Single by Don Toliver featuring Doja Cat

from the album F1 the Album
- Released: April 30, 2025
- Genre: Pop rap; electropop;
- Length: 3:30
- Label: RCA; Atlantic; Apple;
- Songwriters: Caleb Toliver; Amala Dlamini; Hans Zimmer; Ryan Tedder; Grant Boutin;
- Producers: Zimmer; Tedder; Boutin;

Don Toliver singles chronology
| "LV Bag" (2025) | "Lose My Mind" (2025) | "FWU" (2025) |

Doja Cat singles chronology
| "Just Us" (2025) | "Lose My Mind" (2025) | "Jealous Type" (2025) |

F1 the Album singles chronology
|  | "Lose My Mind" (2025) | "Messy" (2025) |

Music video
- "Lose My Mind" on YouTube

= Lose My Mind (Don Toliver song) =

"Lose My Mind" is a song by American rapper and singer Don Toliver featuring fellow American rapper and singer Doja Cat.

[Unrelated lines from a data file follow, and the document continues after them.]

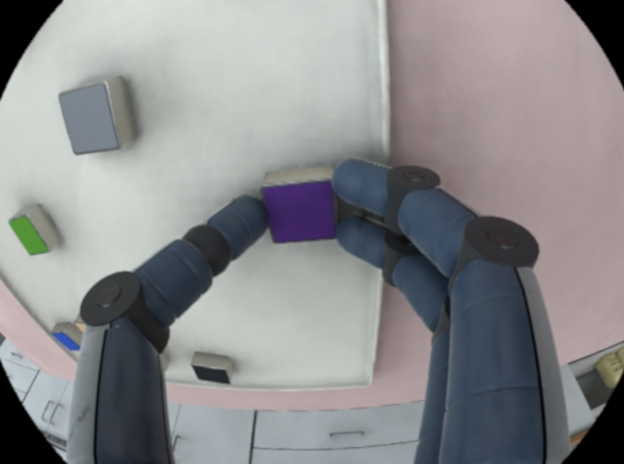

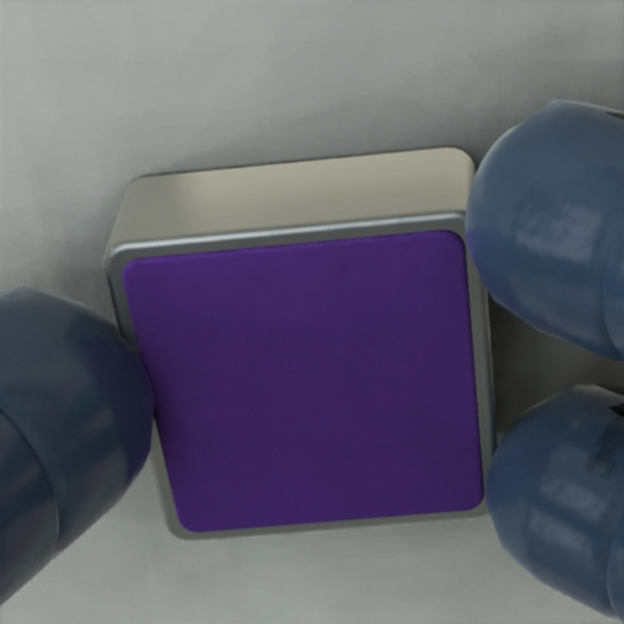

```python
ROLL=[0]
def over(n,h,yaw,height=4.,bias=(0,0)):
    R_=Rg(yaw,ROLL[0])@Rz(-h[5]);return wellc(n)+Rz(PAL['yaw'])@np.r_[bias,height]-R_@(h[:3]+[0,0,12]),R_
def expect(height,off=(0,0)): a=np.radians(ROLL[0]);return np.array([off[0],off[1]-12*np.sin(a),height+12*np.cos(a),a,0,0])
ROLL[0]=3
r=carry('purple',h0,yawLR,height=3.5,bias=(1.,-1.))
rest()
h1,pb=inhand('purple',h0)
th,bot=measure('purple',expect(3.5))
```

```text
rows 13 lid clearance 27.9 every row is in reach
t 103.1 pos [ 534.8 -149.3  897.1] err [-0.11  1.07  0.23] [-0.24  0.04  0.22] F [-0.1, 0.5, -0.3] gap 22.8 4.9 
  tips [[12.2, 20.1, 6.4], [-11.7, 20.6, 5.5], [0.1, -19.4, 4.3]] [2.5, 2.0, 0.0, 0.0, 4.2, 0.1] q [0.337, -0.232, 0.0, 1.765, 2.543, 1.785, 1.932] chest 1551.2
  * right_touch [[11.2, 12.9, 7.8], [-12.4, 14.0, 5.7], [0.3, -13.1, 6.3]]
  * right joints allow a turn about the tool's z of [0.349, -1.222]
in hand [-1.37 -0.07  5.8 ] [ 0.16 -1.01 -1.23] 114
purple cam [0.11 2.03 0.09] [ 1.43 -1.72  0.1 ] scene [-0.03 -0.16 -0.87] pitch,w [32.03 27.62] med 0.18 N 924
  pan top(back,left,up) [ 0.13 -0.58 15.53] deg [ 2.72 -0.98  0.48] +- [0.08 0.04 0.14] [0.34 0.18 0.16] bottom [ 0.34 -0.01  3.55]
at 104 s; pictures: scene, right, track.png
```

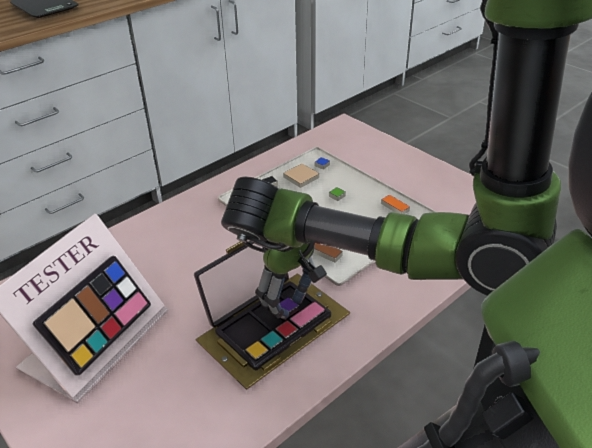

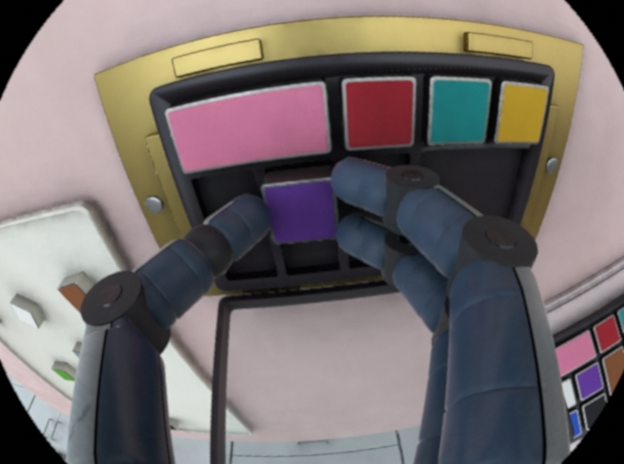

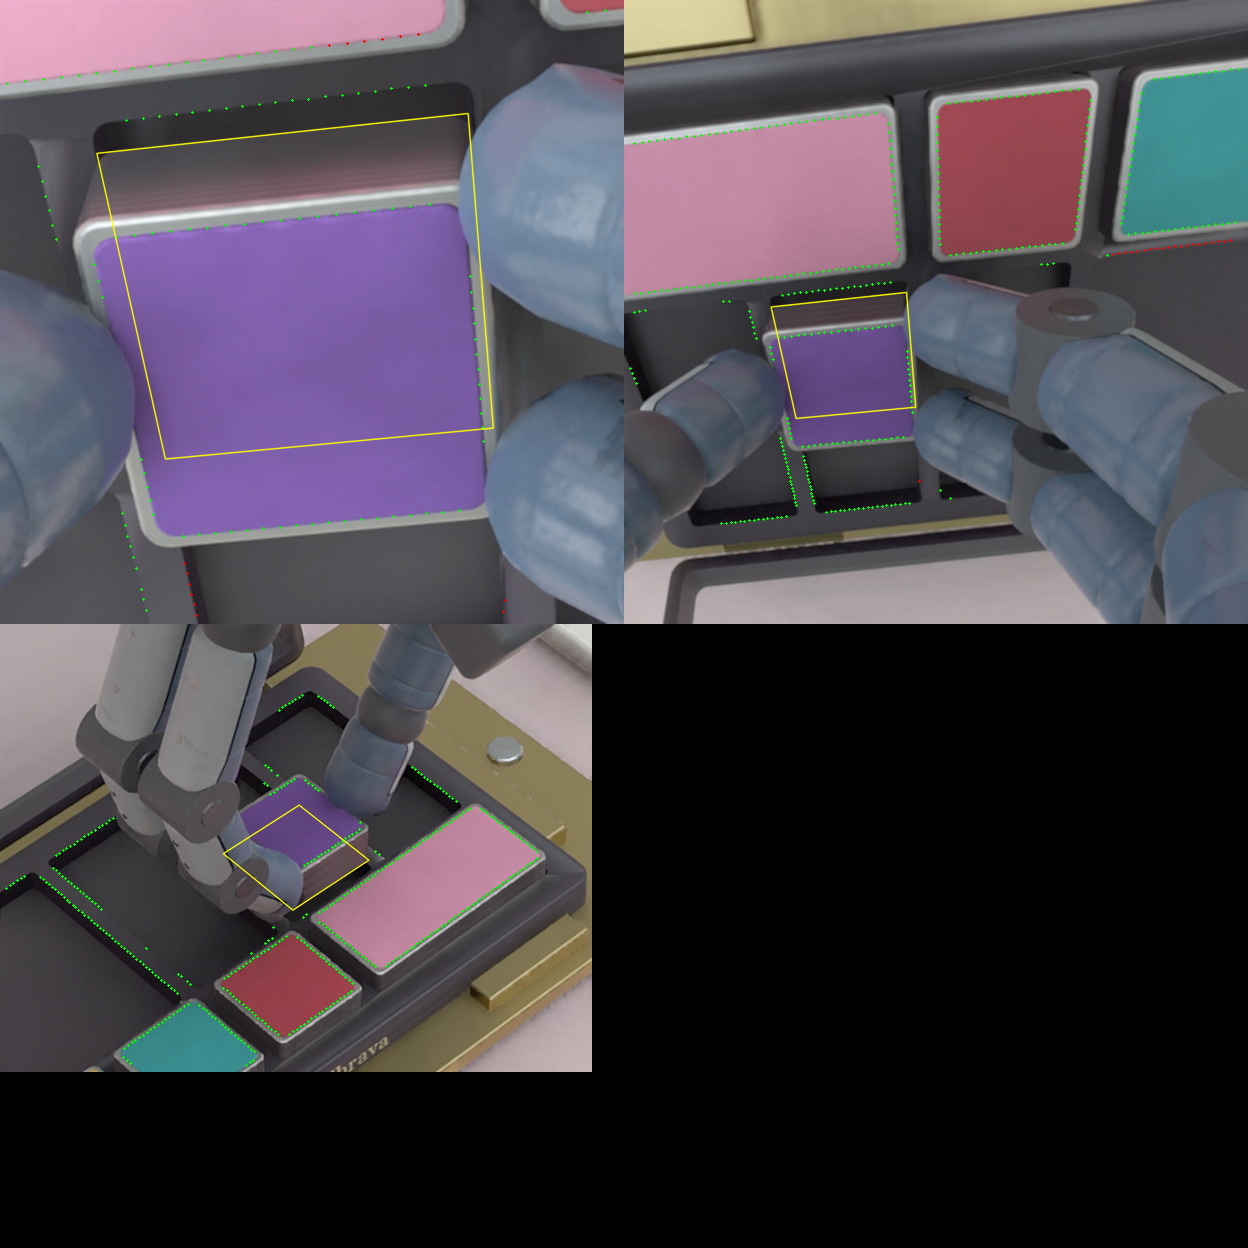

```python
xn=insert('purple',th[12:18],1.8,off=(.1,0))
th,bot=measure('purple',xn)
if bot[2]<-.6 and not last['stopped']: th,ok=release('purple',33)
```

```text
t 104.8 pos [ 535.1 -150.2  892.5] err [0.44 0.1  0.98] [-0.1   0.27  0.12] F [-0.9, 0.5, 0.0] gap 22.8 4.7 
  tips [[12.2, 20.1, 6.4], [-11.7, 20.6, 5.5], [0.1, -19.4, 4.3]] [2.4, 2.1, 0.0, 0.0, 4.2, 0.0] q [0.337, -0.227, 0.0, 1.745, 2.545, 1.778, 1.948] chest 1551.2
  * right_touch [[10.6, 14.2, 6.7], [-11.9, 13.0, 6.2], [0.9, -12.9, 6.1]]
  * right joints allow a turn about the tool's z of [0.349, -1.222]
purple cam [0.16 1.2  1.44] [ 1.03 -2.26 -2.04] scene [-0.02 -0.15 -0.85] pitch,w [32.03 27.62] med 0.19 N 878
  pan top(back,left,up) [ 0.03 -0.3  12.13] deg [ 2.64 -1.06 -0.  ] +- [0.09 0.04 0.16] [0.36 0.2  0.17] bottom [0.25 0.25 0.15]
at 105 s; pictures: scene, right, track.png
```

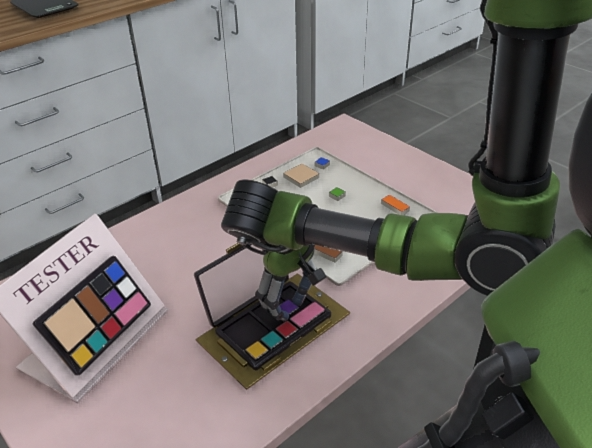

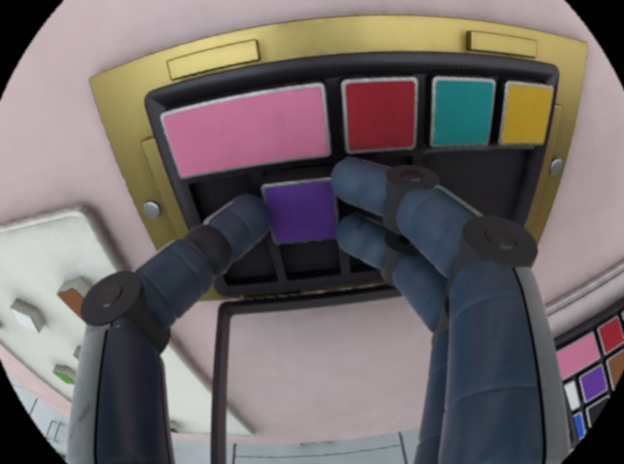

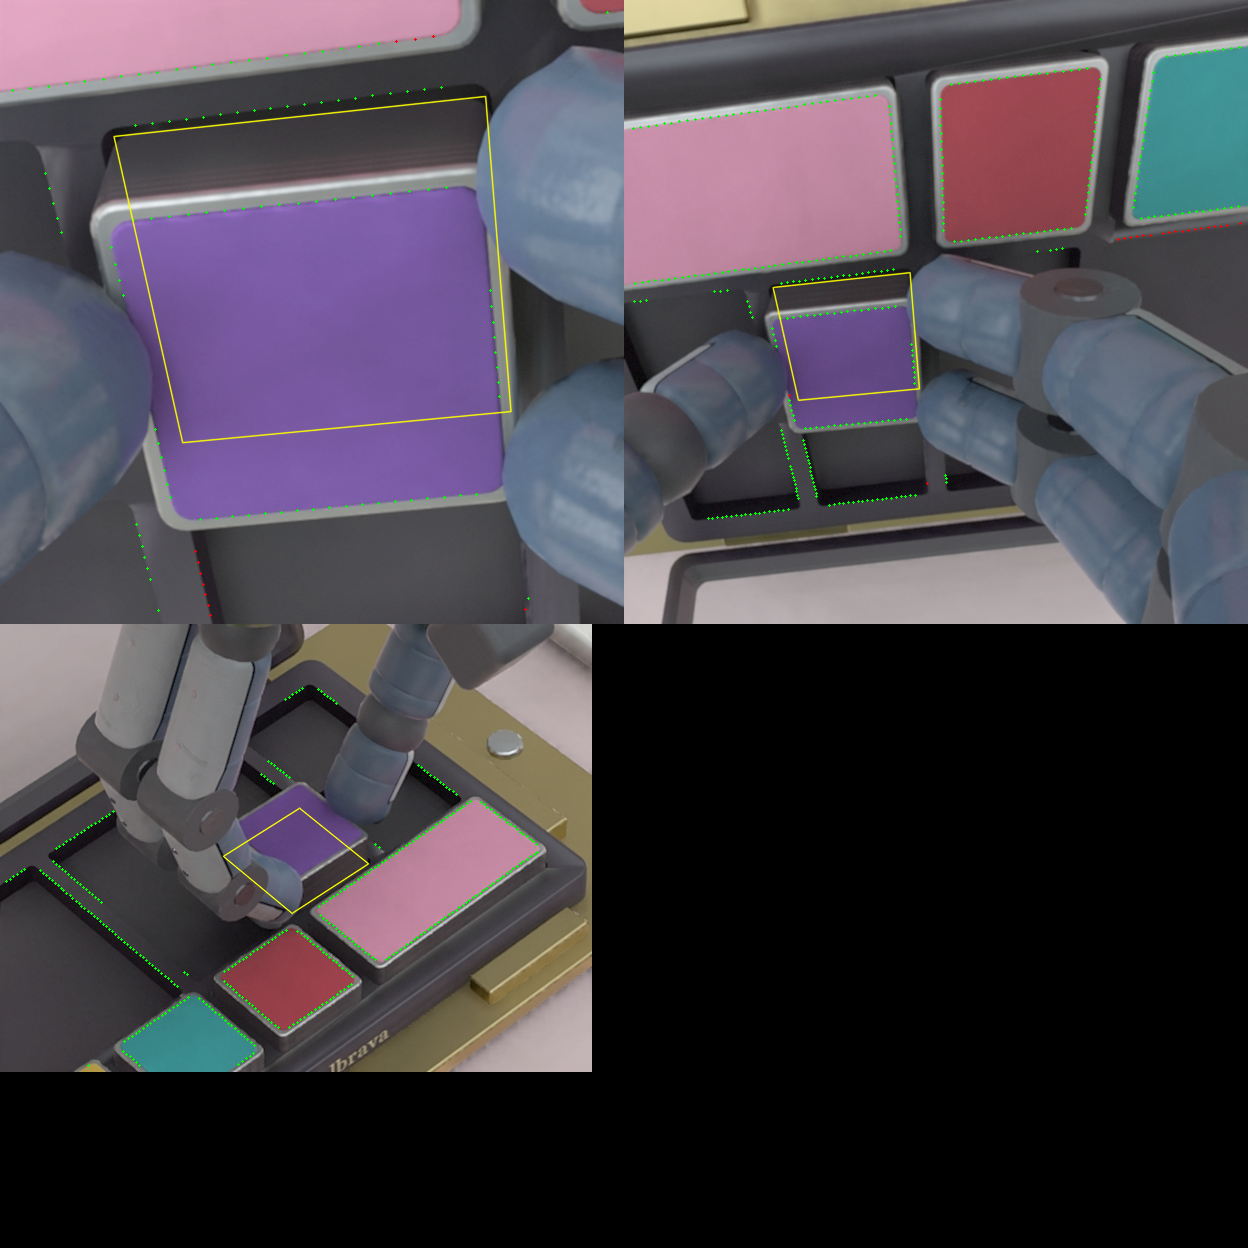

It was released on April 30, 2025, through RCA Records, Atlantic Records, and Apple Video Programming as the lead single from the soundtrack album of the film F1. The two artists wrote the song with producers Hans Zimmer, Ryan Tedder, and Grant Boutin. The song was co-produced and mixed by Tom Norris.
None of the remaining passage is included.